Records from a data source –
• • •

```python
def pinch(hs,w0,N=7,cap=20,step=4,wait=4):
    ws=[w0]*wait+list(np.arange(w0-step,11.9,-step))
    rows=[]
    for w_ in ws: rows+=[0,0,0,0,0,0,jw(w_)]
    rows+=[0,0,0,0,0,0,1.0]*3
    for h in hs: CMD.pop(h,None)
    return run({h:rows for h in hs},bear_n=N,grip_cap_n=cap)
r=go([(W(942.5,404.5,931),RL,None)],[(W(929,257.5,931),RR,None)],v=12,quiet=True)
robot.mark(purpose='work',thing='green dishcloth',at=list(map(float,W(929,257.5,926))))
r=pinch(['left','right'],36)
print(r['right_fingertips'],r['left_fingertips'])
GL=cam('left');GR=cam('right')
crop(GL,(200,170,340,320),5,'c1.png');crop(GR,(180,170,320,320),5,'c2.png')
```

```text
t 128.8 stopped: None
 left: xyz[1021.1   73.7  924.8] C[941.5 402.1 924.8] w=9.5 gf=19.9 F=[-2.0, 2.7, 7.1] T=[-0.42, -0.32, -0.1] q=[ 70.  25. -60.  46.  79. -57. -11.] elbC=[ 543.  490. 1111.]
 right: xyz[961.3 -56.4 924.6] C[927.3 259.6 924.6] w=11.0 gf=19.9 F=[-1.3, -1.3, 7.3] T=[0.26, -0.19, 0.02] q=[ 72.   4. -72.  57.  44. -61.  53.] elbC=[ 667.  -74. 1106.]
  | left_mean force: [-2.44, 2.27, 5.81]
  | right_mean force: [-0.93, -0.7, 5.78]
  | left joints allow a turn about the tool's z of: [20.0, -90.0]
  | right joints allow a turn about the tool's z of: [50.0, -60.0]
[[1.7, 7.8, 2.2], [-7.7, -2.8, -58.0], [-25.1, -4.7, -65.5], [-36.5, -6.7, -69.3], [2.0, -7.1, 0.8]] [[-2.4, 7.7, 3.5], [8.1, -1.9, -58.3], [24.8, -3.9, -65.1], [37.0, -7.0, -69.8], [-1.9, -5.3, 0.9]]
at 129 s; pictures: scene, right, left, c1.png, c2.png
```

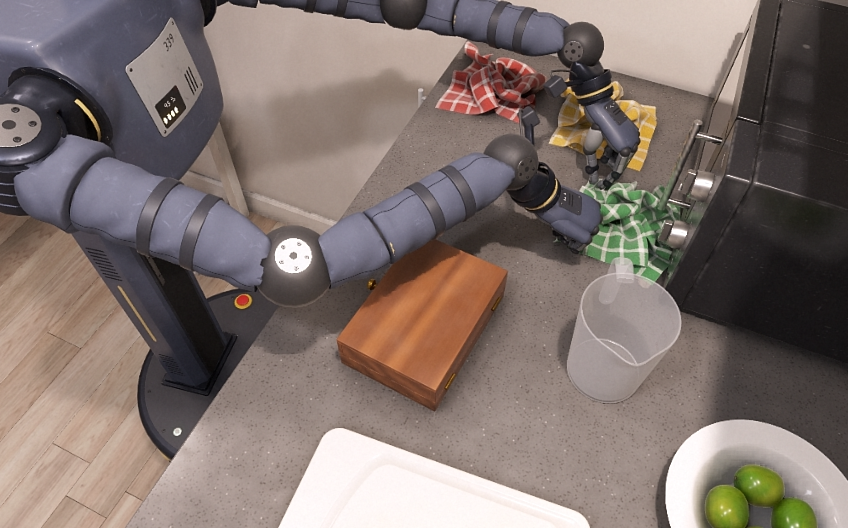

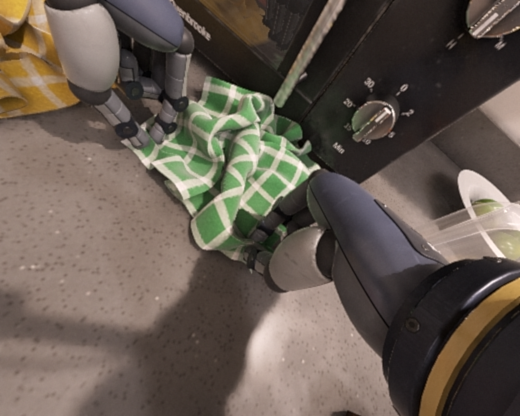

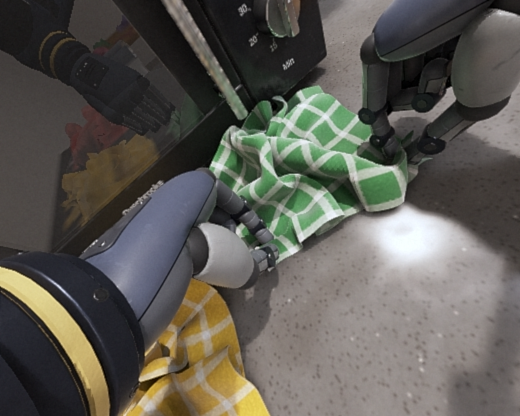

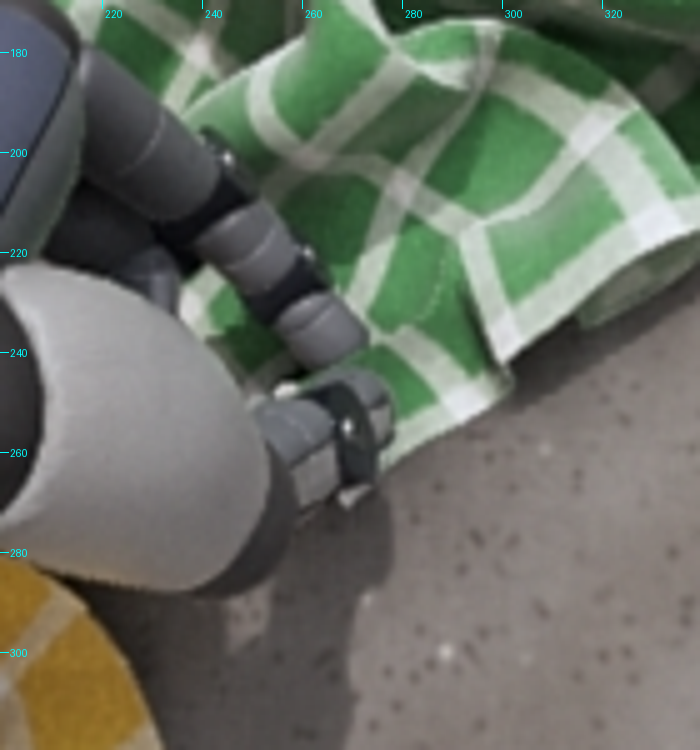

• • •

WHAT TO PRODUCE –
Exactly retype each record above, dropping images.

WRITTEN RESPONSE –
```python
def pinch(hs,w0,N=7,cap=20,step=4,wait=4):
    ws=[w0]*wait+list(np.arange(w0-step,11.9,-step))
    rows=[]
    for w_ in ws: rows+=[0,0,0,0,0,0,jw(w_)]
    rows+=[0,0,0,0,0,0,1.0]*3
    for h in hs: CMD.pop(h,None)
    return run({h:rows for h in hs},bear_n=N,grip_cap_n=cap)
r=go([(W(942.5,404.5,931),RL,None)],[(W(929,257.5,931),RR,None)],v=12,quiet=True)
robot.mark(purpose='work',thing='green dishcloth',at=list(map(float,W(929,257.5,926))))
r=pinch(['left','right'],36)
print(r['right_fingertips'],r['left_fingertips'])
GL=cam('left');GR=cam('right')
crop(GL,(200,170,340,320),5,'c1.png');crop(GR,(180,170,320,320),5,'c2.png')
```

```text
t 128.8 stopped: None
 left: xyz[1021.1   73.7  924.8] C[941.5 402.1 924.8] w=9.5 gf=19.9 F=[-2.0, 2.7, 7.1] T=[-0.42, -0.32, -0.1] q=[ 70.  25. -60.  46.  79. -57. -11.] elbC=[ 543.  490. 1111.]
 right: xyz[961.3 -56.4 924.6] C[927.3 259.6 924.6] w=11.0 gf=19.9 F=[-1.3, -1.3, 7.3] T=[0.26, -0.19, 0.02] q=[ 72.   4. -72.  57.  44. -61.  53.] elbC=[ 667.  -74. 1106.]
  | left_mean force: [-2.44, 2.27, 5.81]
  | right_mean force: [-0.93, -0.7, 5.78]
  | left joints allow a turn about the tool's z of: [20.0, -90.0]
  | right joints allow a turn about the tool's z of: [50.0, -60.0]
[[1.7, 7.8, 2.2], [-7.7, -2.8, -58.0], [-25.1, -4.7, -65.5], [-36.5, -6.7, -69.3], [2.0, -7.1, 0.8]] [[-2.4, 7.7, 3.5], [8.1, -1.9, -58.3], [24.8, -3.9, -65.1], [37.0, -7.0, -69.8], [-1.9, -5.3, 0.9]]
at 129 s; pictures: scene, right, left, c1.png, c2.png
```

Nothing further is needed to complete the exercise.